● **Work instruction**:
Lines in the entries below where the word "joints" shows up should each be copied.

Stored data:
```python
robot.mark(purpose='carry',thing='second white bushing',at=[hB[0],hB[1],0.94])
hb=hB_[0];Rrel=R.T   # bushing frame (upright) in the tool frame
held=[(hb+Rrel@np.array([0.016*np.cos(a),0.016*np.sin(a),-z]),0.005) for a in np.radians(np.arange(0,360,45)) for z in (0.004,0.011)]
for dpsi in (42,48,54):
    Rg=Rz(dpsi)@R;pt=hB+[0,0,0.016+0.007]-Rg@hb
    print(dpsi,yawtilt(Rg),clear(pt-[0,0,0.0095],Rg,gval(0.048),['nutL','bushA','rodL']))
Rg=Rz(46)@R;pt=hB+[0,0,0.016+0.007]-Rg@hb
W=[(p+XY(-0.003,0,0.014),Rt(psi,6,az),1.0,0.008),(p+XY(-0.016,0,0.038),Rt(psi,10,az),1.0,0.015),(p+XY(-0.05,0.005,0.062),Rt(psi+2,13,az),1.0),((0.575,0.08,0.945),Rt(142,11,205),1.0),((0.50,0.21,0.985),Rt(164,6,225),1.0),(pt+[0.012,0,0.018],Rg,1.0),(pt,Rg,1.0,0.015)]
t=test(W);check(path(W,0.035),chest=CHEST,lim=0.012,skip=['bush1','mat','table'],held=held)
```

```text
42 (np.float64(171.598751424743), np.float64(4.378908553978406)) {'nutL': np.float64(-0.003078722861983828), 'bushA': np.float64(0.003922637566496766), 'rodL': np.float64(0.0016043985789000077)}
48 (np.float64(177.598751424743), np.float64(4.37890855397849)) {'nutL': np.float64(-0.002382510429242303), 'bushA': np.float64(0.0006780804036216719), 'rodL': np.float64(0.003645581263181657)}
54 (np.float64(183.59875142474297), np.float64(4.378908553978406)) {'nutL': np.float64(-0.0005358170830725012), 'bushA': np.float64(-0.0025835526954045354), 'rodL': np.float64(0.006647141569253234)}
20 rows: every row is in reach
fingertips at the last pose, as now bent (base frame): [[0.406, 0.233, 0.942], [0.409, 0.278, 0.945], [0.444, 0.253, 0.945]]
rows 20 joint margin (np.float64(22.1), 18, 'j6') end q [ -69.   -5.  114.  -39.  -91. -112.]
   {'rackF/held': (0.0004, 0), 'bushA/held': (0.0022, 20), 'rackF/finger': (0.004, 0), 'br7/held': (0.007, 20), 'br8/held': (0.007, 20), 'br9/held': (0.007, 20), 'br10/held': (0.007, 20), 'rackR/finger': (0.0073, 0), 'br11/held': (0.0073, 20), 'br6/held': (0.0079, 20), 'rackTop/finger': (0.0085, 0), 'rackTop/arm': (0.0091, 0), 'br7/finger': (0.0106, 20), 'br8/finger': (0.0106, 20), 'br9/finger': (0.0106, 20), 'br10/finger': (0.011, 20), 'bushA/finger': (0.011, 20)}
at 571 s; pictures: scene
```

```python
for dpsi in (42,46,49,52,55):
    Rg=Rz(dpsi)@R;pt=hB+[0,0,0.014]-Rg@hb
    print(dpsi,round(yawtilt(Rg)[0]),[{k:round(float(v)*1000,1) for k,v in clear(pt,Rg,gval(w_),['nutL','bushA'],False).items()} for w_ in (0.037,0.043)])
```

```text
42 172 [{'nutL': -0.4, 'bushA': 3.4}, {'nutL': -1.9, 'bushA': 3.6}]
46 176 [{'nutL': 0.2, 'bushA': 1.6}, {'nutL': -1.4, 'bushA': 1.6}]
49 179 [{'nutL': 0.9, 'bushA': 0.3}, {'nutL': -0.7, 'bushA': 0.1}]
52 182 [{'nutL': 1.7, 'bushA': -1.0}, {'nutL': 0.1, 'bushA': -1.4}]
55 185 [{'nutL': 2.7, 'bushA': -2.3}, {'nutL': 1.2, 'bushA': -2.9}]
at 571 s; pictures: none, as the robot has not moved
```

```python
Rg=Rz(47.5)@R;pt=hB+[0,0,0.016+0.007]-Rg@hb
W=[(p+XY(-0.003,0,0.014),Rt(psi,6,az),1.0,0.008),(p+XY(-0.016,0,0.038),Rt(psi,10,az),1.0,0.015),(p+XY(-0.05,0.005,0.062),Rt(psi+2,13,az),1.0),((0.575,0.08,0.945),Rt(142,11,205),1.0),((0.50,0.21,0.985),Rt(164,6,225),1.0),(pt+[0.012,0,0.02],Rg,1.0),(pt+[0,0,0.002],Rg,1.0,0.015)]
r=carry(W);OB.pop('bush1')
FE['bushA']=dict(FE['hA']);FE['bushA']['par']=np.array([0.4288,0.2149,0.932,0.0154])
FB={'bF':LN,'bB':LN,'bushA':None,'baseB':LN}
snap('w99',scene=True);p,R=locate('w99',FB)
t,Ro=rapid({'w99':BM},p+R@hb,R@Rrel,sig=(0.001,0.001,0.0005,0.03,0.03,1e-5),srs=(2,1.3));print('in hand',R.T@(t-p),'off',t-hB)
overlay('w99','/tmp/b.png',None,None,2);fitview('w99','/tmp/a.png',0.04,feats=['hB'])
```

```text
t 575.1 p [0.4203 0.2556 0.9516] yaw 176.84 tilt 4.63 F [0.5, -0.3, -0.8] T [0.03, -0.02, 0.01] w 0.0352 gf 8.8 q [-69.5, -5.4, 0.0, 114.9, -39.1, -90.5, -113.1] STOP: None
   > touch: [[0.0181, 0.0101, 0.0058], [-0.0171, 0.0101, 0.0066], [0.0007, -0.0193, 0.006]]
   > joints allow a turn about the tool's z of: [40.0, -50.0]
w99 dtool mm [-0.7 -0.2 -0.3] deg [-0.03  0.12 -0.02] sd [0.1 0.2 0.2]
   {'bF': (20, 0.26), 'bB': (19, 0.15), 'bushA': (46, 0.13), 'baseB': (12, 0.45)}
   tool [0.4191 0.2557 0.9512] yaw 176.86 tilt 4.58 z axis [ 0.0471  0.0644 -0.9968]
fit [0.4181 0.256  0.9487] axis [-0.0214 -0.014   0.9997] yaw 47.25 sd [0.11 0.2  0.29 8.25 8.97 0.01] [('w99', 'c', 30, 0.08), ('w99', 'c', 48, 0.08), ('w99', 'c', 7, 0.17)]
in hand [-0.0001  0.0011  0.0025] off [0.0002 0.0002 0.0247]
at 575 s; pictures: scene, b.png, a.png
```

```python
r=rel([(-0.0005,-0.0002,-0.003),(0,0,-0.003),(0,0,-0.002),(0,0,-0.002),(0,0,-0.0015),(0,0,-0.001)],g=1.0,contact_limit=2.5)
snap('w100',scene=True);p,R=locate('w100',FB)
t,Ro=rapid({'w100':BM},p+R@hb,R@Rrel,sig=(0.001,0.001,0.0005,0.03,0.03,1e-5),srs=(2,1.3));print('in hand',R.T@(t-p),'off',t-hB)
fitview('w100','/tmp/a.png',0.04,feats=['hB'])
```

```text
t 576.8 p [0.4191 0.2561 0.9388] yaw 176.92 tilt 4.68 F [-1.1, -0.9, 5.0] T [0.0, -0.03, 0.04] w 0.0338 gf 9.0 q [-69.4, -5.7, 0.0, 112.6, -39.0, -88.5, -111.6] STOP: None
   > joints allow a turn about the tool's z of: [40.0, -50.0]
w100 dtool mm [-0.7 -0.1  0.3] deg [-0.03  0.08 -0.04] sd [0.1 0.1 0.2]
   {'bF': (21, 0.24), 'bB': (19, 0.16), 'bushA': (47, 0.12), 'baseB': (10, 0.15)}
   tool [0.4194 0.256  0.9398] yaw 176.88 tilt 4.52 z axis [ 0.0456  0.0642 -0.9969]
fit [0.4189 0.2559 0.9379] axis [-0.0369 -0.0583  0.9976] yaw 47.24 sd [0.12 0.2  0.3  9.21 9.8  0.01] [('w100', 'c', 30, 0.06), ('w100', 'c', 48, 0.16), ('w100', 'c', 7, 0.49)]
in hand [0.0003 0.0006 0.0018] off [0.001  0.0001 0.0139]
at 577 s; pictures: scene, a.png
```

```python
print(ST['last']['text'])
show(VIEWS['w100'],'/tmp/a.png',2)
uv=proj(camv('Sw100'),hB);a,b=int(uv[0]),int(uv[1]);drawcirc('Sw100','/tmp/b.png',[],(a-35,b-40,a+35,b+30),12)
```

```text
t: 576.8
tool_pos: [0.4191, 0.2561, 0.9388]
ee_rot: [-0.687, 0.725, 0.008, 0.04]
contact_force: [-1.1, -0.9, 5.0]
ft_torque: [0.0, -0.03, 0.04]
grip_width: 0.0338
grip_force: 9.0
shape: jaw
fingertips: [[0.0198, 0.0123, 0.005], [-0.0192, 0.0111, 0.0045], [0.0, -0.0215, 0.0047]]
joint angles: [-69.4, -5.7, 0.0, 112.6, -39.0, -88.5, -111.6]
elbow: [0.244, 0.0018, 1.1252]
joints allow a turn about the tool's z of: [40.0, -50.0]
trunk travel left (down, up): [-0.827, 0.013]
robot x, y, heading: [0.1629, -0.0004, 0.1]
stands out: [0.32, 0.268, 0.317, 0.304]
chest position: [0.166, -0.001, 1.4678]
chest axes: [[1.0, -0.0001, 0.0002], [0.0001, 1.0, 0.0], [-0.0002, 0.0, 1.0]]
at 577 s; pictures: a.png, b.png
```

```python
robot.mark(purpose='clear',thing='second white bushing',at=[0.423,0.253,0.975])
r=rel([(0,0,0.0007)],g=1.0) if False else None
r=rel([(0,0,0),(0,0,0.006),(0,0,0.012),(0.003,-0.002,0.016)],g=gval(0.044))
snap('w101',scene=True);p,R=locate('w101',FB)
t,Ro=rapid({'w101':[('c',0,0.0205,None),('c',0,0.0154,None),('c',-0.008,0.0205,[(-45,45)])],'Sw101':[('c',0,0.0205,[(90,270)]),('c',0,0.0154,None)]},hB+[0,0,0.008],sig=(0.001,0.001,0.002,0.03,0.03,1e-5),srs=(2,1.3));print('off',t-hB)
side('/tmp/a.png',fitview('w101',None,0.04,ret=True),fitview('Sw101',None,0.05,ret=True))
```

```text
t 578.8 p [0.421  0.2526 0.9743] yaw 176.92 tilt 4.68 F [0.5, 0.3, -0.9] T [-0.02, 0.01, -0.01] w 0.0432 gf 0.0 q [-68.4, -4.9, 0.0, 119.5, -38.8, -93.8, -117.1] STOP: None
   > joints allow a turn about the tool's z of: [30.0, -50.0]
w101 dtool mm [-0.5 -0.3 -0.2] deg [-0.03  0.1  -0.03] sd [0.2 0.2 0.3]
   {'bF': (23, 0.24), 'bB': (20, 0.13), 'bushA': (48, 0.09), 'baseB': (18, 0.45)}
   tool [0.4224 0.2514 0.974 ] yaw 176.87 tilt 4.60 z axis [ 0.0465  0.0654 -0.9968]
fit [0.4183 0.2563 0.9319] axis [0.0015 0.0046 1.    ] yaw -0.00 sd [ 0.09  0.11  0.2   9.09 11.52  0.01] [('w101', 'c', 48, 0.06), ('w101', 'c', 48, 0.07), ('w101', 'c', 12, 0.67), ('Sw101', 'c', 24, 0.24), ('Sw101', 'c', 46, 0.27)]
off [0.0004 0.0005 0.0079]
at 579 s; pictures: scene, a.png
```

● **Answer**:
   > joints allow a turn about the tool's z of: [40.0, -50.0]
   > joints allow a turn about the tool's z of: [40.0, -50.0]
joints allow a turn about the tool's z of: [40.0, -50.0]
   > joints allow a turn about the tool's z of: [30.0, -50.0]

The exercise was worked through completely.